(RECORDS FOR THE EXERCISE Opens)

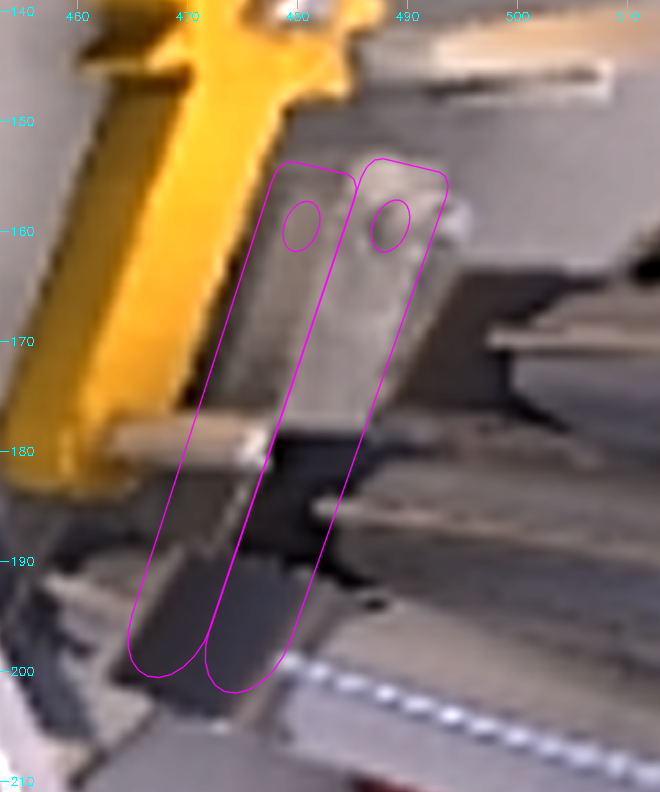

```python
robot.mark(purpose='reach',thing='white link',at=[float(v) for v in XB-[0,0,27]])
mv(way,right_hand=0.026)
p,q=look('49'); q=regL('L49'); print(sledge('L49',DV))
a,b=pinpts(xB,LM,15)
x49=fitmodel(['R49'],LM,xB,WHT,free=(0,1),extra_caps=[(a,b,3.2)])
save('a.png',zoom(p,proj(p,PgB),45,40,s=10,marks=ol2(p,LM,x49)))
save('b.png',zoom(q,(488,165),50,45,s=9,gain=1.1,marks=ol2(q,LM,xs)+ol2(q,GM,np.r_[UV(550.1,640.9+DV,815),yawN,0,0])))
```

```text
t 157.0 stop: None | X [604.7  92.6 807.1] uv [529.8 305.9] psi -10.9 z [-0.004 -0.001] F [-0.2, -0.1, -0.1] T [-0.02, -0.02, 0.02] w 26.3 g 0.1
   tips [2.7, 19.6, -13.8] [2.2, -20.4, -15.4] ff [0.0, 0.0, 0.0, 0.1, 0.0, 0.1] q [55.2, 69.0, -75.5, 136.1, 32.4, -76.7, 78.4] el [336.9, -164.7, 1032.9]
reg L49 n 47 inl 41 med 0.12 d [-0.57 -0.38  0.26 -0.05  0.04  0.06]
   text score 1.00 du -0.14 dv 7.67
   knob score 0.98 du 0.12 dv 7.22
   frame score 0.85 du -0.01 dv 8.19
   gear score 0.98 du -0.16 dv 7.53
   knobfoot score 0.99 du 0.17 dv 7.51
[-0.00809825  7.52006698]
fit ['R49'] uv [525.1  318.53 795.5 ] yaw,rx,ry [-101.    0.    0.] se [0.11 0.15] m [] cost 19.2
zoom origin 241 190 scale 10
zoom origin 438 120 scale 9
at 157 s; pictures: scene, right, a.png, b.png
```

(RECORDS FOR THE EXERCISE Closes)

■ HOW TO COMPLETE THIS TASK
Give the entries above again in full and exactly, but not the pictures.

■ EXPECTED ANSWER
```python
robot.mark(purpose='reach',thing='white link',at=[float(v) for v in XB-[0,0,27]])
mv(way,right_hand=0.026)
p,q=look('49'); q=regL('L49'); print(sledge('L49',DV))
a,b=pinpts(xB,LM,15)
x49=fitmodel(['R49'],LM,xB,WHT,free=(0,1),extra_caps=[(a,b,3.2)])
save('a.png',zoom(p,proj(p,PgB),45,40,s=10,marks=ol2(p,LM,x49)))
save('b.png',zoom(q,(488,165),50,45,s=9,gain=1.1,marks=ol2(q,LM,xs)+ol2(q,GM,np.r_[UV(550.1,640.9+DV,815),yawN,0,0])))
```

```text
t 157.0 stop: None | X [604.7  92.6 807.1] uv [529.8 305.9] psi -10.9 z [-0.004 -0.001] F [-0.2, -0.1, -0.1] T [-0.02, -0.02, 0.02] w 26.3 g 0.1
   tips [2.7, 19.6, -13.8] [2.2, -20.4, -15.4] ff [0.0, 0.0, 0.0, 0.1, 0.0, 0.1] q [55.2, 69.0, -75.5, 136.1, 32.4, -76.7, 78.4] el [336.9, -164.7, 1032.9]
reg L49 n 47 inl 41 med 0.12 d [-0.57 -0.38  0.26 -0.05  0.04  0.06]
   text score 1.00 du -0.14 dv 7.67
   knob score 0.98 du 0.12 dv 7.22
   frame score 0.85 du -0.01 dv 8.19
   gear score 0.98 du -0.16 dv 7.53
   knobfoot score 0.99 du 0.17 dv 7.51
[-0.00809825  7.52006698]
fit ['R49'] uv [525.1  318.53 795.5 ] yaw,rx,ry [-101.    0.    0.] se [0.11 0.15] m [] cost 19.2
zoom origin 241 190 scale 10
zoom origin 438 120 scale 9
at 157 s; pictures: scene, right, a.png, b.png
```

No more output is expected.